Aber dein Argument ist trotzdem schwerwiegend, ich habe da etwas geändert, hoffentlich genügt es dir (hatte auch an andere Lösungsmöglichkeiten gedacht, dann wurde der Zukunftsaspekt aber zu kompliziert).
„was Du mit diesem Satz aussagen willst, da nicht bekannt ist, wie sie mit ihrem Kind spricht und ich immer noch von einer normalen Familie in der Gegenwart ausgegangen bin. Einer meiner Gedanken war, dass sie womoeglich staendig von ihm spricht“
„man hat aber immer noch keine Erklaerung dafuer, wieso es eigenartig ist, dass die Mutter noch immer mit ihrem Kind spricht“
- Ja, da muss ich etwas machen. Hier schreibe ich offensichtlich zu sehr in Andeutungen. Ich ändere das so, dass man rückwirkend die Stellen besser versteht.
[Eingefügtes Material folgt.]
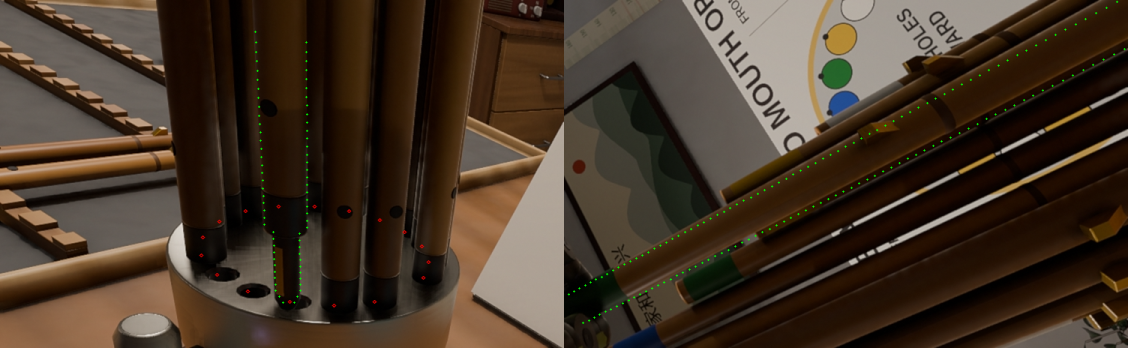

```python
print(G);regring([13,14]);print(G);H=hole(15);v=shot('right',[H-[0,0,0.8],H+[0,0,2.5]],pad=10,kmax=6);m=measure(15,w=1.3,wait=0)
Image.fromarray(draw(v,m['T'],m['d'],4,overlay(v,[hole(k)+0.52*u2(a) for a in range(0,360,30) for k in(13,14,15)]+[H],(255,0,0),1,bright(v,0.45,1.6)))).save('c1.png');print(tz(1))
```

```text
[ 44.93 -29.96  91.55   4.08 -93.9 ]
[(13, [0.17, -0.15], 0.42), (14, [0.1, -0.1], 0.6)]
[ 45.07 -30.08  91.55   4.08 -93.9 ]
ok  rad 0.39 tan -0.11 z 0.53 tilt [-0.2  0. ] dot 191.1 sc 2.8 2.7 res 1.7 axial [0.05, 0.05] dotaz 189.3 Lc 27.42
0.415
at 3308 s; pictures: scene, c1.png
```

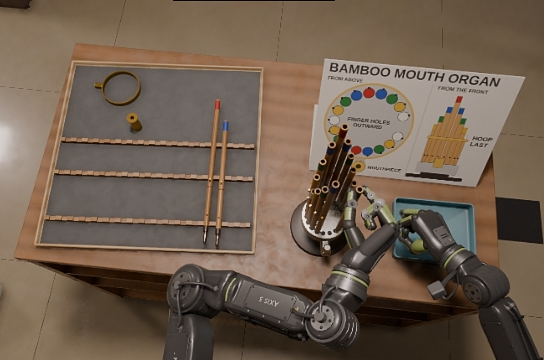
„da das Interieur aus der Gegenwart stammt“
- Es gibt nur: Einen Plastiktisch, die Zeitung, eine Uhr. Bei Zeitung und Uhr ergänze ich etwas, es wäre nicht gut, wenn man da stolpert. Die beiden Alten sind verarmt (z.B. reicht ihr Fernseh-Budget nur für einen Fernsehtag pro Woche), da muss man nicht damit rechnen, dass sie topmodern eingerichtet sind, aber dein Hinweis ist wichtig, es kann wohl Missverständnisse geben.
„Einzelpersonen handeln anders als eine Gesellschaft“
„Aus der Entgleisung einer einzelnen Person kann man nicht auf die Haltung einer Gesellschaft schliessen“
- Das ist wahr, doch wenn kein Einziger so handelt, tut es auch nicht die Gesellschaft. Außerdem ist es in der Literatur nicht neu (leider) einzelne Personen stellvertretend für die Gesellschaft handeln zu lassen.
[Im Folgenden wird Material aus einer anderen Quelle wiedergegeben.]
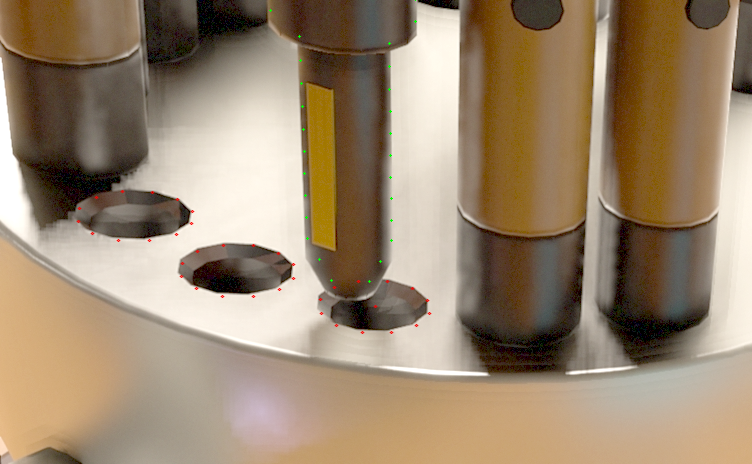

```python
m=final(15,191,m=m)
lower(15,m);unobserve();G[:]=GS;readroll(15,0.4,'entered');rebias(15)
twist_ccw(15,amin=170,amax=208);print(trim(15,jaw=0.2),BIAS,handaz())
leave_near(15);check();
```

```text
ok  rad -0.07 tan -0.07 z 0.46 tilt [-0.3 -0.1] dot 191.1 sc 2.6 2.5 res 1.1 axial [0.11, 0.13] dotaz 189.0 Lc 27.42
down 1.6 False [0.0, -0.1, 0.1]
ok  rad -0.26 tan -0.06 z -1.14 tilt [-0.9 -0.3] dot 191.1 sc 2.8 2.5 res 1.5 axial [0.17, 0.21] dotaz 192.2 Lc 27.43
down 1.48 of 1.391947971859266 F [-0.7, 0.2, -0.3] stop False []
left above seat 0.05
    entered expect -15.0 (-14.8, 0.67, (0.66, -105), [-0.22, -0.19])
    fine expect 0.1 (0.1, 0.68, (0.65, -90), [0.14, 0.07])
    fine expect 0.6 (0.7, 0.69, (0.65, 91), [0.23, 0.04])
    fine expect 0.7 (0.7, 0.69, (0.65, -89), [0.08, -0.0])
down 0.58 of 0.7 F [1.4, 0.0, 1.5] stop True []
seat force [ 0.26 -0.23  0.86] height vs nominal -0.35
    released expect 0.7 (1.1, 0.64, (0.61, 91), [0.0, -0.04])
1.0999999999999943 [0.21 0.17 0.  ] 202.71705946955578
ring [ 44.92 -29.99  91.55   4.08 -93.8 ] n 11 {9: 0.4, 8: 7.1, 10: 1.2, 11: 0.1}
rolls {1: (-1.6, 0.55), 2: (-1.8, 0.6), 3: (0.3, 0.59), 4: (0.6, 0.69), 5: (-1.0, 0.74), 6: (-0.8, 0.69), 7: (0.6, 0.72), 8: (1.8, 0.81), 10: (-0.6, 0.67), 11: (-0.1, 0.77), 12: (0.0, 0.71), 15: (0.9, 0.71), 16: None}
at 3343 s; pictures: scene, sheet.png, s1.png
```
„Selbst mit Bezug zur Gesellschaft ist nicht klar, wieso Georg umgekehrt als private Person in seinen vier Waenden wegen etwas voellig ausrastet, was keinen direkten Bezug zu ihm oder der Handlung der Geschichte besitzt“
- Vielleicht (hoffentlich) ist das jetzt nach der Änderung leichter ersichtlich: Georg leidet zweimal a) aufgrund einer Gesellschaft ohne Zukunft durch Kinderlosigkeit (die auch Armut mit sich bringt) und b) weil seine Ehe durch den frühen Tod seines Kindes und der daraus folgenden psychischen Krankheit seiner Frau belastet ist. Also gibt es einen direkten Bezug. Er muss noch nicht mal Choleriker sein, ausrastende Leute erlebt man aus nichtigeren Gründen…
Jedenfalls fand ich die Diskussion mit dir sehr anregend, ich hoffe, dass es für dich auch interessant war und du dich nach den Ergänzungen etwas mehr mit dem Text anfreunden kannst.
L G,
tschüß Woltochinon
PS. Hatte deine Antwort schon vor einigen Tagen geladen, gehe natürlich noch auf die neuen Anmerkungen ein.